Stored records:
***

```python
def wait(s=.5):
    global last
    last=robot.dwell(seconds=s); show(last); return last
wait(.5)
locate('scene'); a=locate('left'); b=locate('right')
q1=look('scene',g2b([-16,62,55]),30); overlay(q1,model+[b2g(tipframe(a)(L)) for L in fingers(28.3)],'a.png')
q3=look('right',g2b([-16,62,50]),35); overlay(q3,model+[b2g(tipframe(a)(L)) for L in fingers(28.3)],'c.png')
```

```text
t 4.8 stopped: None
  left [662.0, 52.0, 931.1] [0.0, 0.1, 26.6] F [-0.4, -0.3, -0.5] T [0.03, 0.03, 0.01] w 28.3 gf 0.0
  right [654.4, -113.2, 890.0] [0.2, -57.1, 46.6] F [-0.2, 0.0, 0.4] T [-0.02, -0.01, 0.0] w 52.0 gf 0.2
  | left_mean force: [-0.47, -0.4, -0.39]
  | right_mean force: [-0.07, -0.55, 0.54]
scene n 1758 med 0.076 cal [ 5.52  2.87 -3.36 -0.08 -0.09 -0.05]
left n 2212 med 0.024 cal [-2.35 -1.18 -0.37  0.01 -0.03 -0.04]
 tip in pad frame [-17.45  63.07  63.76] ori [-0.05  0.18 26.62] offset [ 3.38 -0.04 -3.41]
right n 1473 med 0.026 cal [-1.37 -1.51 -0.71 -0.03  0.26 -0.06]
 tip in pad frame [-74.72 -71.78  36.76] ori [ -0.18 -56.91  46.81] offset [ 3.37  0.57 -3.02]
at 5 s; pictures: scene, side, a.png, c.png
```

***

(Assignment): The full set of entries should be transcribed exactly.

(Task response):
```python
def wait(s=.5):
    global last
    last=robot.dwell(seconds=s); show(last); return last
wait(.5)
locate('scene'); a=locate('left'); b=locate('right')
q1=look('scene',g2b([-16,62,55]),30); overlay(q1,model+[b2g(tipframe(a)(L)) for L in fingers(28.3)],'a.png')
q3=look('right',g2b([-16,62,50]),35); overlay(q3,model+[b2g(tipframe(a)(L)) for L in fingers(28.3)],'c.png')
```

```text
t 4.8 stopped: None
  left [662.0, 52.0, 931.1] [0.0, 0.1, 26.6] F [-0.4, -0.3, -0.5] T [0.03, 0.03, 0.01] w 28.3 gf 0.0
  right [654.4, -113.2, 890.0] [0.2, -57.1, 46.6] F [-0.2, 0.0, 0.4] T [-0.02, -0.01, 0.0] w 52.0 gf 0.2
  | left_mean force: [-0.47, -0.4, -0.39]
  | right_mean force: [-0.07, -0.55, 0.54]
scene n 1758 med 0.076 cal [ 5.52  2.87 -3.36 -0.08 -0.09 -0.05]
left n 2212 med 0.024 cal [-2.35 -1.18 -0.37  0.01 -0.03 -0.04]
 tip in pad frame [-17.45  63.07  63.76] ori [-0.05  0.18 26.62] offset [ 3.38 -0.04 -3.41]
right n 1473 med 0.026 cal [-1.37 -1.51 -0.71 -0.03  0.26 -0.06]
 tip in pad frame [-74.72 -71.78  36.76] ori [ -0.18 -56.91  46.81] offset [ 3.37  0.57 -3.02]
at 5 s; pictures: scene, side, a.png, c.png
```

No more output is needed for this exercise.